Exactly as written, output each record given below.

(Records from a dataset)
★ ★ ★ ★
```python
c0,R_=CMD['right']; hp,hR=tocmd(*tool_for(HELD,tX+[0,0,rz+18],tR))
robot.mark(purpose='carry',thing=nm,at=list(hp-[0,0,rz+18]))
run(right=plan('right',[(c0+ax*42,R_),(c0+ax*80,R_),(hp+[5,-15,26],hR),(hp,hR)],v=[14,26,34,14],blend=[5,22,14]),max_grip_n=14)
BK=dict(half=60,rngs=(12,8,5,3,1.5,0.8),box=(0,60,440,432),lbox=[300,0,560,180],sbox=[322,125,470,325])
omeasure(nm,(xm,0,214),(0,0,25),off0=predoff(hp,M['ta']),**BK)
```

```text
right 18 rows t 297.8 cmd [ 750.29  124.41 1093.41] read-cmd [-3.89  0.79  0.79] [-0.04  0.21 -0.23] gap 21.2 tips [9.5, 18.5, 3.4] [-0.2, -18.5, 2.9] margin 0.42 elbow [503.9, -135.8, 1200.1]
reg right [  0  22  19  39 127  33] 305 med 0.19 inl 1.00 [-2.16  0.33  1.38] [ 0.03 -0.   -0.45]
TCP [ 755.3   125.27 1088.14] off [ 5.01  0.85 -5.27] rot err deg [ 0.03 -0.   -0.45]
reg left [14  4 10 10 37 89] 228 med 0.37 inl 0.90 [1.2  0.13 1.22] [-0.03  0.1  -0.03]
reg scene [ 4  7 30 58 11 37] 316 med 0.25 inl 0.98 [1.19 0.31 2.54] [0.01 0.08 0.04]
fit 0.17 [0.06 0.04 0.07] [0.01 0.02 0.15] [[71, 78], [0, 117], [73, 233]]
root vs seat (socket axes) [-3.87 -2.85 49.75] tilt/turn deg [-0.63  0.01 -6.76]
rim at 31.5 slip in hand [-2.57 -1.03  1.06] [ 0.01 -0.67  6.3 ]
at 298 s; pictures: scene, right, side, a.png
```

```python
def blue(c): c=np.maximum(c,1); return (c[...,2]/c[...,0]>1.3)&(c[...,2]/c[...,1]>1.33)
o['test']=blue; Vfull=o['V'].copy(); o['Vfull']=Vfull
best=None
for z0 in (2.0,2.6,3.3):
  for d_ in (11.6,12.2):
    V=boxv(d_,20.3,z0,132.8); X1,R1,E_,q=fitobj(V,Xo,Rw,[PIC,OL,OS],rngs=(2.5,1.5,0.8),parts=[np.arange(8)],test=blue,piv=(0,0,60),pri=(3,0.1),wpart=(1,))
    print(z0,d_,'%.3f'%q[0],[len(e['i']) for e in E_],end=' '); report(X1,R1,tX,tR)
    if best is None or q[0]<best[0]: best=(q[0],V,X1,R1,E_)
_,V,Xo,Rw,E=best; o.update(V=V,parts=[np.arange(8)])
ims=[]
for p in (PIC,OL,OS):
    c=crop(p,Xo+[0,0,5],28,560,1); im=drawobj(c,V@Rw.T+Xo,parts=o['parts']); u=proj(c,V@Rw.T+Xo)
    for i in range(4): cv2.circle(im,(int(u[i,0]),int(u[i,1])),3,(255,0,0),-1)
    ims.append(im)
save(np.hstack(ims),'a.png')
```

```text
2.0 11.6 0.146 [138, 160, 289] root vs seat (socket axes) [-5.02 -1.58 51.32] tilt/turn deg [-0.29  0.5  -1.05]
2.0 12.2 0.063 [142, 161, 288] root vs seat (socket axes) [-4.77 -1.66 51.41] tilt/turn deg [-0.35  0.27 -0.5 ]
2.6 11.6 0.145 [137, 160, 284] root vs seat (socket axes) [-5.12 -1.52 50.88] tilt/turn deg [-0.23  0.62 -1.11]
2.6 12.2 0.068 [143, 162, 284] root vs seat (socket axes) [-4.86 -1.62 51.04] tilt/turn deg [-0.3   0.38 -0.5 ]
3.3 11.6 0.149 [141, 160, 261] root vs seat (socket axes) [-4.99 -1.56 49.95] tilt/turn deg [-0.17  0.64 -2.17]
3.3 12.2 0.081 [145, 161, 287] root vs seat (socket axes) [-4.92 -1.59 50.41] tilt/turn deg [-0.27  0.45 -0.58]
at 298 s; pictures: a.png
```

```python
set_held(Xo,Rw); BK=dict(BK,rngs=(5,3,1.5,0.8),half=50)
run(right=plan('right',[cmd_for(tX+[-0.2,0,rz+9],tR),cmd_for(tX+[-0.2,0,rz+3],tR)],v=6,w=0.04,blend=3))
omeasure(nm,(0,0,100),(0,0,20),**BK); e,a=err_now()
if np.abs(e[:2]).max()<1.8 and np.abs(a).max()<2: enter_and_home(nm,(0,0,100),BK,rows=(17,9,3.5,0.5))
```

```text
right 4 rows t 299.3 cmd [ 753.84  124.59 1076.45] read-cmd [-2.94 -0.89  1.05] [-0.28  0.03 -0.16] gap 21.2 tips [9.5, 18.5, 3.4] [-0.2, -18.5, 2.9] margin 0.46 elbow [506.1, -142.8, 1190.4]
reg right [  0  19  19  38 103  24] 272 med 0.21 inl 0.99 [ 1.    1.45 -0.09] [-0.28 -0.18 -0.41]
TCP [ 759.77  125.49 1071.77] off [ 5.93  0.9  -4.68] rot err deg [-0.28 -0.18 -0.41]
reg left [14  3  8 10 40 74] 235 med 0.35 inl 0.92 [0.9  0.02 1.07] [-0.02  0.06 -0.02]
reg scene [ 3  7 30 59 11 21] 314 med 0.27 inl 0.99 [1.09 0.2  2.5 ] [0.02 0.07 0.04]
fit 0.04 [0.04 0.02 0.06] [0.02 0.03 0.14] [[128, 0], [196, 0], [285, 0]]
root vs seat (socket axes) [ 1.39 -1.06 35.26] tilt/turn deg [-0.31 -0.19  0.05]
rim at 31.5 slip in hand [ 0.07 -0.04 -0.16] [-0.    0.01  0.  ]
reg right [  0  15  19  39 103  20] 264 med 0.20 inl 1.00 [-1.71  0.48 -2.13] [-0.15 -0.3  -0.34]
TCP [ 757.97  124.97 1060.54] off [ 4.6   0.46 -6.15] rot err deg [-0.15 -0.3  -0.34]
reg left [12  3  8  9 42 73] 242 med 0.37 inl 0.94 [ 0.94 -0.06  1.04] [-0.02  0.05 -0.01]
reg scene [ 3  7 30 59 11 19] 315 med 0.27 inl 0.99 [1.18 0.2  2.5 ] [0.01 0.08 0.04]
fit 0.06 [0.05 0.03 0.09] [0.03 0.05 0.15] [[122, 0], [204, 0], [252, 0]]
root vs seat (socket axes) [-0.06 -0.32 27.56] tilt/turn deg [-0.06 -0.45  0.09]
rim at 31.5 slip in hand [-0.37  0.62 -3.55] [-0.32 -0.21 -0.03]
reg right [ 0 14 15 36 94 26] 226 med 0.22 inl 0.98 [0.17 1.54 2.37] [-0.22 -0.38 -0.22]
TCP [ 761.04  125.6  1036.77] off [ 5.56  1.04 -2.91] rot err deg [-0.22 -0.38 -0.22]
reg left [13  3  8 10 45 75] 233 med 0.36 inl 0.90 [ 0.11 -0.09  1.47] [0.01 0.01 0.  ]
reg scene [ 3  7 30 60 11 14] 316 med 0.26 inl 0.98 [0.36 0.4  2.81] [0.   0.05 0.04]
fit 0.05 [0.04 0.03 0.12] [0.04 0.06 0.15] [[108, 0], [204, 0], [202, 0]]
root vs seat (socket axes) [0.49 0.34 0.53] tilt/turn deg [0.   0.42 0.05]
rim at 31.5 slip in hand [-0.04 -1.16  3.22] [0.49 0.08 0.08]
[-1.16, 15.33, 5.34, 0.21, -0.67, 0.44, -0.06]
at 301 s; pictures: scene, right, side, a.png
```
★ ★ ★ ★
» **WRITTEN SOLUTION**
```python
c0,R_=CMD['right']; hp,hR=tocmd(*tool_for(HELD,tX+[0,0,rz+18],tR))
robot.mark(purpose='carry',thing=nm,at=list(hp-[0,0,rz+18]))
run(right=plan('right',[(c0+ax*42,R_),(c0+ax*80,R_),(hp+[5,-15,26],hR),(hp,hR)],v=[14,26,34,14],blend=[5,22,14]),max_grip_n=14)
BK=dict(half=60,rngs=(12,8,5,3,1.5,0.8),box=(0,60,440,432),lbox=[300,0,560,180],sbox=[322,125,470,325])
omeasure(nm,(xm,0,214),(0,0,25),off0=predoff(hp,M['ta']),**BK)
```

```text
right 18 rows t 297.8 cmd [ 750.29  124.41 1093.41] read-cmd [-3.89  0.79  0.79] [-0.04  0.21 -0.23] gap 21.2 tips [9.5, 18.5, 3.4] [-0.2, -18.5, 2.9] margin 0.42 elbow [503.9, -135.8, 1200.1]
reg right [  0  22  19  39 127  33] 305 med 0.19 inl 1.00 [-2.16  0.33  1.38] [ 0.03 -0.   -0.45]
TCP [ 755.3   125.27 1088.14] off [ 5.01  0.85 -5.27] rot err deg [ 0.03 -0.   -0.45]
reg left [14  4 10 10 37 89] 228 med 0.37 inl 0.90 [1.2  0.13 1.22] [-0.03  0.1  -0.03]
reg scene [ 4  7 30 58 11 37] 316 med 0.25 inl 0.98 [1.19 0.31 2.54] [0.01 0.08 0.04]
fit 0.17 [0.06 0.04 0.07] [0.01 0.02 0.15] [[71, 78], [0, 117], [73, 233]]
root vs seat (socket axes) [-3.87 -2.85 49.75] tilt/turn deg [-0.63  0.01 -6.76]
rim at 31.5 slip in hand [-2.57 -1.03  1.06] [ 0.01 -0.67  6.3 ]
at 298 s; pictures: scene, right, side, a.png
```

```python
def blue(c): c=np.maximum(c,1); return (c[...,2]/c[...,0]>1.3)&(c[...,2]/c[...,1]>1.33)
o['test']=blue; Vfull=o['V'].copy(); o['Vfull']=Vfull
best=None
for z0 in (2.0,2.6,3.3):
  for d_ in (11.6,12.2):
    V=boxv(d_,20.3,z0,132.8); X1,R1,E_,q=fitobj(V,Xo,Rw,[PIC,OL,OS],rngs=(2.5,1.5,0.8),parts=[np.arange(8)],test=blue,piv=(0,0,60),pri=(3,0.1),wpart=(1,))
    print(z0,d_,'%.3f'%q[0],[len(e['i']) for e in E_],end=' '); report(X1,R1,tX,tR)
    if best is None or q[0]<best[0]: best=(q[0],V,X1,R1,E_)
_,V,Xo,Rw,E=best; o.update(V=V,parts=[np.arange(8)])
ims=[]
for p in (PIC,OL,OS):
    c=crop(p,Xo+[0,0,5],28,560,1); im=drawobj(c,V@Rw.T+Xo,parts=o['parts']); u=proj(c,V@Rw.T+Xo)
    for i in range(4): cv2.circle(im,(int(u[i,0]),int(u[i,1])),3,(255,0,0),-1)
    ims.append(im)
save(np.hstack(ims),'a.png')
```

```text
2.0 11.6 0.146 [138, 160, 289] root vs seat (socket axes) [-5.02 -1.58 51.32] tilt/turn deg [-0.29  0.5  -1.05]
2.0 12.2 0.063 [142, 161, 288] root vs seat (socket axes) [-4.77 -1.66 51.41] tilt/turn deg [-0.35  0.27 -0.5 ]
2.6 11.6 0.145 [137, 160, 284] root vs seat (socket axes) [-5.12 -1.52 50.88] tilt/turn deg [-0.23  0.62 -1.11]
2.6 12.2 0.068 [143, 162, 284] root vs seat (socket axes) [-4.86 -1.62 51.04] tilt/turn deg [-0.3   0.38 -0.5 ]
3.3 11.6 0.149 [141, 160, 261] root vs seat (socket axes) [-4.99 -1.56 49.95] tilt/turn deg [-0.17  0.64 -2.17]
3.3 12.2 0.081 [145, 161, 287] root vs seat (socket axes) [-4.92 -1.59 50.41] tilt/turn deg [-0.27  0.45 -0.58]
at 298 s; pictures: a.png
```

```python
set_held(Xo,Rw); BK=dict(BK,rngs=(5,3,1.5,0.8),half=50)
run(right=plan('right',[cmd_for(tX+[-0.2,0,rz+9],tR),cmd_for(tX+[-0.2,0,rz+3],tR)],v=6,w=0.04,blend=3))
omeasure(nm,(0,0,100),(0,0,20),**BK); e,a=err_now()
if np.abs(e[:2]).max()<1.8 and np.abs(a).max()<2: enter_and_home(nm,(0,0,100),BK,rows=(17,9,3.5,0.5))
```

```text
right 4 rows t 299.3 cmd [ 753.84  124.59 1076.45] read-cmd [-2.94 -0.89  1.05] [-0.28  0.03 -0.16] gap 21.2 tips [9.5, 18.5, 3.4] [-0.2, -18.5, 2.9] margin 0.46 elbow [506.1, -142.8, 1190.4]
reg right [  0  19  19  38 103  24] 272 med 0.21 inl 0.99 [ 1.    1.45 -0.09] [-0.28 -0.18 -0.41]
TCP [ 759.77  125.49 1071.77] off [ 5.93  0.9  -4.68] rot err deg [-0.28 -0.18 -0.41]
reg left [14  3  8 10 40 74] 235 med 0.35 inl 0.92 [0.9  0.02 1.07] [-0.02  0.06 -0.02]
reg scene [ 3  7 30 59 11 21] 314 med 0.27 inl 0.99 [1.09 0.2  2.5 ] [0.02 0.07 0.04]
fit 0.04 [0.04 0.02 0.06] [0.02 0.03 0.14] [[128, 0], [196, 0], [285, 0]]
root vs seat (socket axes) [ 1.39 -1.06 35.26] tilt/turn deg [-0.31 -0.19  0.05]
rim at 31.5 slip in hand [ 0.07 -0.04 -0.16] [-0.    0.01  0.  ]
reg right [  0  15  19  39 103  20] 264 med 0.20 inl 1.00 [-1.71  0.48 -2.13] [-0.15 -0.3  -0.34]
TCP [ 757.97  124.97 1060.54] off [ 4.6   0.46 -6.15] rot err deg [-0.15 -0.3  -0.34]
reg left [12  3  8  9 42 73] 242 med 0.37 inl 0.94 [ 0.94 -0.06  1.04] [-0.02  0.05 -0.01]
reg scene [ 3  7 30 59 11 19] 315 med 0.27 inl 0.99 [1.18 0.2  2.5 ] [0.01 0.08 0.04]
fit 0.06 [0.05 0.03 0.09] [0.03 0.05 0.15] [[122, 0], [204, 0], [252, 0]]
root vs seat (socket axes) [-0.06 -0.32 27.56] tilt/turn deg [-0.06 -0.45  0.09]
rim at 31.5 slip in hand [-0.37  0.62 -3.55] [-0.32 -0.21 -0.03]
reg right [ 0 14 15 36 94 26] 226 med 0.22 inl 0.98 [0.17 1.54 2.37] [-0.22 -0.38 -0.22]
TCP [ 761.04  125.6  1036.77] off [ 5.56  1.04 -2.91] rot err deg [-0.22 -0.38 -0.22]
reg left [13  3  8 10 45 75] 233 med 0.36 inl 0.90 [ 0.11 -0.09  1.47] [0.01 0.01 0.  ]
reg scene [ 3  7 30 60 11 14] 316 med 0.26 inl 0.98 [0.36 0.4  2.81] [0.   0.05 0.04]
fit 0.05 [0.04 0.03 0.12] [0.04 0.06 0.15] [[108, 0], [204, 0], [202, 0]]
root vs seat (socket axes) [0.49 0.34 0.53] tilt/turn deg [0.   0.42 0.05]
rim at 31.5 slip in hand [-0.04 -1.16  3.22] [0.49 0.08 0.08]
[-1.16, 15.33, 5.34, 0.21, -0.67, 0.44, -0.06]
at 301 s; pictures: scene, right, side, a.png
```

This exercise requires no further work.